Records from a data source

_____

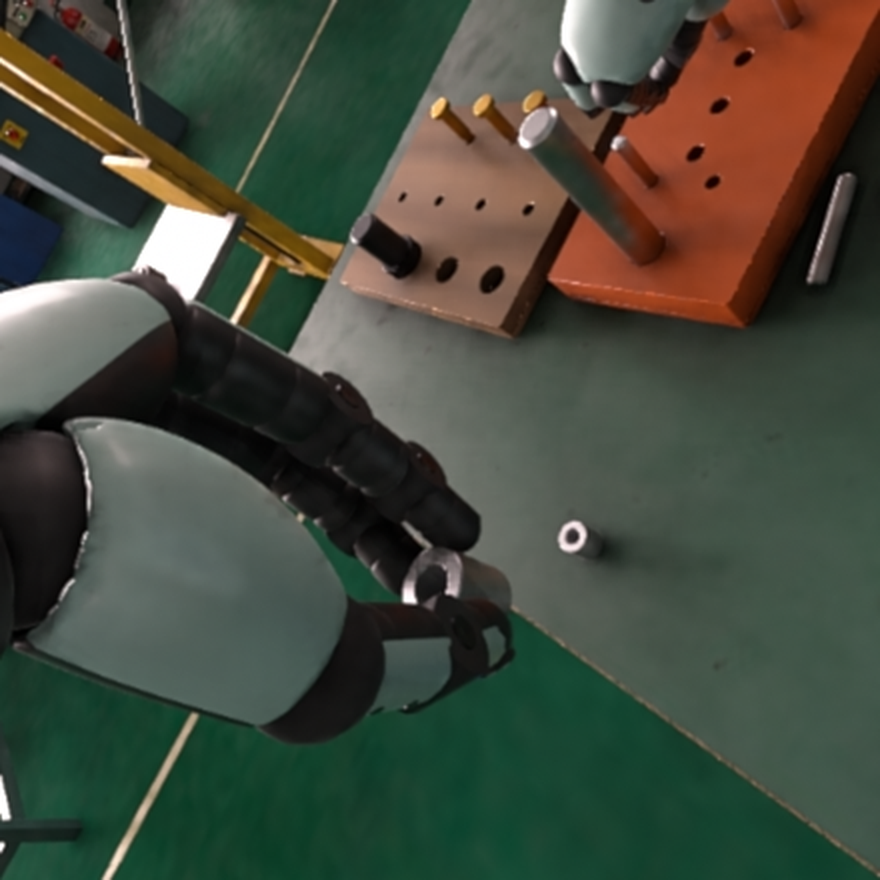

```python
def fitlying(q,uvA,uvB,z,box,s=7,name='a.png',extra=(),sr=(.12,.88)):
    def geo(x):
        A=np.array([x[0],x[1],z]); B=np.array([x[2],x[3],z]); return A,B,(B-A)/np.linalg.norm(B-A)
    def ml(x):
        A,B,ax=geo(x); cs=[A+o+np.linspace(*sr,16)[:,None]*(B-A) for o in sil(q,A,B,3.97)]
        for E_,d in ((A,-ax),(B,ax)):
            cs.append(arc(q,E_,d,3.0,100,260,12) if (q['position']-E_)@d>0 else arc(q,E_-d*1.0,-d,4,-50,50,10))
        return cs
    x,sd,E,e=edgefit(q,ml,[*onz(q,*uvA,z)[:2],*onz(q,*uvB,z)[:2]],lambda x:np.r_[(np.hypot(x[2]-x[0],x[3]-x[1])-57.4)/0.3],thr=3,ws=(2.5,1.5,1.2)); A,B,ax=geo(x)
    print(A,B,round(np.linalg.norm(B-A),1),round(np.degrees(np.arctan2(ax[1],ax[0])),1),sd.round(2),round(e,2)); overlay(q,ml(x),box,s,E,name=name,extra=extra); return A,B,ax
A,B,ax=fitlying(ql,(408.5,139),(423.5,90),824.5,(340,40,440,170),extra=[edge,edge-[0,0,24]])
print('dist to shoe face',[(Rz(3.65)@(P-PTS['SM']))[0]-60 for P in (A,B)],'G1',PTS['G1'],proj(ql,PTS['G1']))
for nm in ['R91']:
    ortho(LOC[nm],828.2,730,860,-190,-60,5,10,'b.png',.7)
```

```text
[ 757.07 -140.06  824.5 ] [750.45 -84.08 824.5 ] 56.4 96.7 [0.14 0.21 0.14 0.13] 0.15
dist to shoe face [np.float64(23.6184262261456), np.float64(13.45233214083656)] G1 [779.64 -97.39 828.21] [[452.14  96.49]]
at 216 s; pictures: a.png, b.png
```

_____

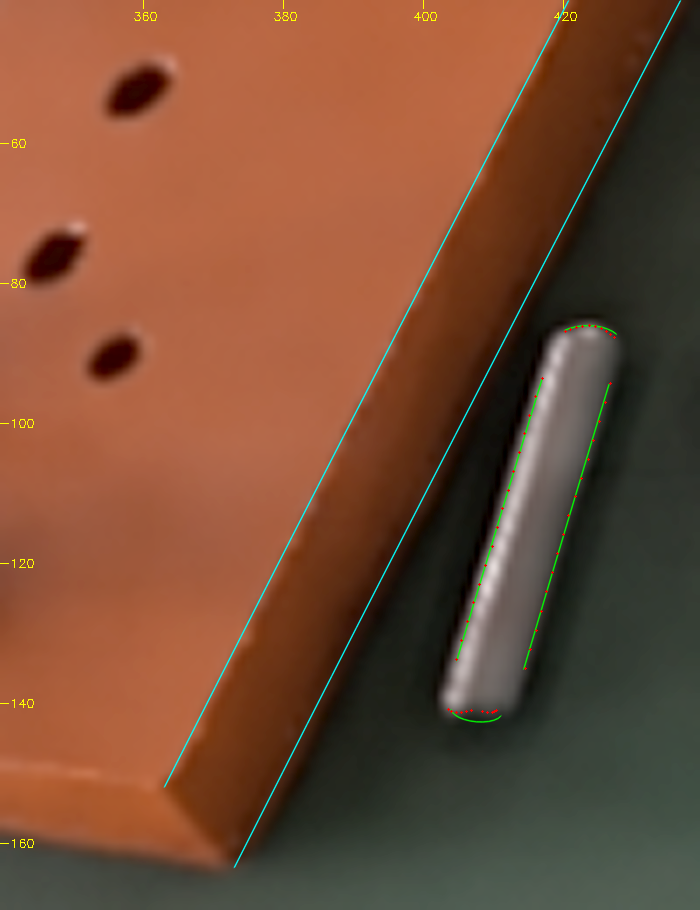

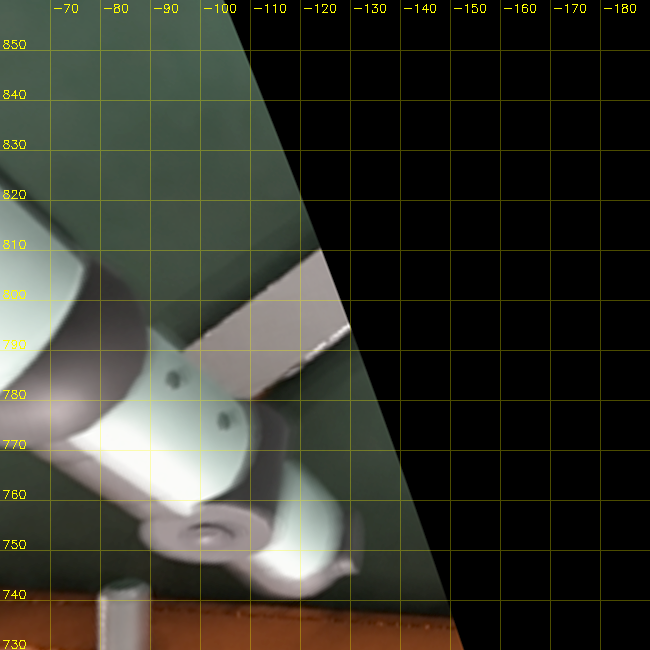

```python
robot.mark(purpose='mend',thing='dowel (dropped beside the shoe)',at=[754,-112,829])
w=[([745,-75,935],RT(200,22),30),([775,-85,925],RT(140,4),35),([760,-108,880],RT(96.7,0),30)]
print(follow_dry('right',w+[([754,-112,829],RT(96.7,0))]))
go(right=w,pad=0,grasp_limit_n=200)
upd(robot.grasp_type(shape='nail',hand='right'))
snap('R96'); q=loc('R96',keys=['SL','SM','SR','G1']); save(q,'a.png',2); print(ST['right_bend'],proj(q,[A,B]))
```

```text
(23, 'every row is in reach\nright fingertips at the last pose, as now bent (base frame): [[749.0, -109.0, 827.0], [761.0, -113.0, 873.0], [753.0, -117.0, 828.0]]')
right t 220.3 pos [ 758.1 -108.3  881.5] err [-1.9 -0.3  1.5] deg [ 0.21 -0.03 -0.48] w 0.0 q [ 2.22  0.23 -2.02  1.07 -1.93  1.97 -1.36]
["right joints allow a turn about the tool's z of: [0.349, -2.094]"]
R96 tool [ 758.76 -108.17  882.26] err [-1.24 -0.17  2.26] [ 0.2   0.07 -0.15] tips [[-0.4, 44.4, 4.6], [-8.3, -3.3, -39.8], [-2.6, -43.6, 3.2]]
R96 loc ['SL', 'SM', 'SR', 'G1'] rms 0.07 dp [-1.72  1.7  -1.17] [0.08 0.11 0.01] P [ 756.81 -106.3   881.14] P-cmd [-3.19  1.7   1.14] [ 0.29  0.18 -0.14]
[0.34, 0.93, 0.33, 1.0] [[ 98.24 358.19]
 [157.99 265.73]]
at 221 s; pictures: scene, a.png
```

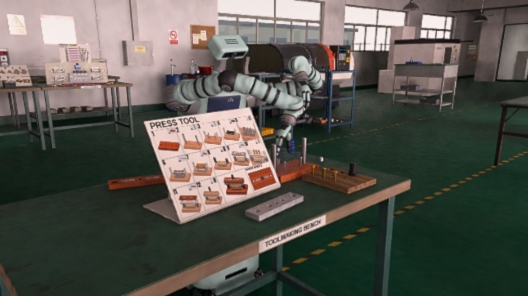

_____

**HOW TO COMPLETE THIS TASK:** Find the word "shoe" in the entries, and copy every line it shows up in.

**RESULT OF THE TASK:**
print('dist to shoe face',[(Rz(3.65)@(P-PTS['SM']))[0]-60 for P in (A,B)],'G1',PTS['G1'],proj(ql,PTS['G1']))
dist to shoe face [np.float64(23.6184262261456), np.float64(13.45233214083656)] G1 [779.64 -97.39 828.21] [[452.14  96.49]]
robot.mark(purpose='mend',thing='dowel (dropped beside the shoe)',at=[754,-112,829])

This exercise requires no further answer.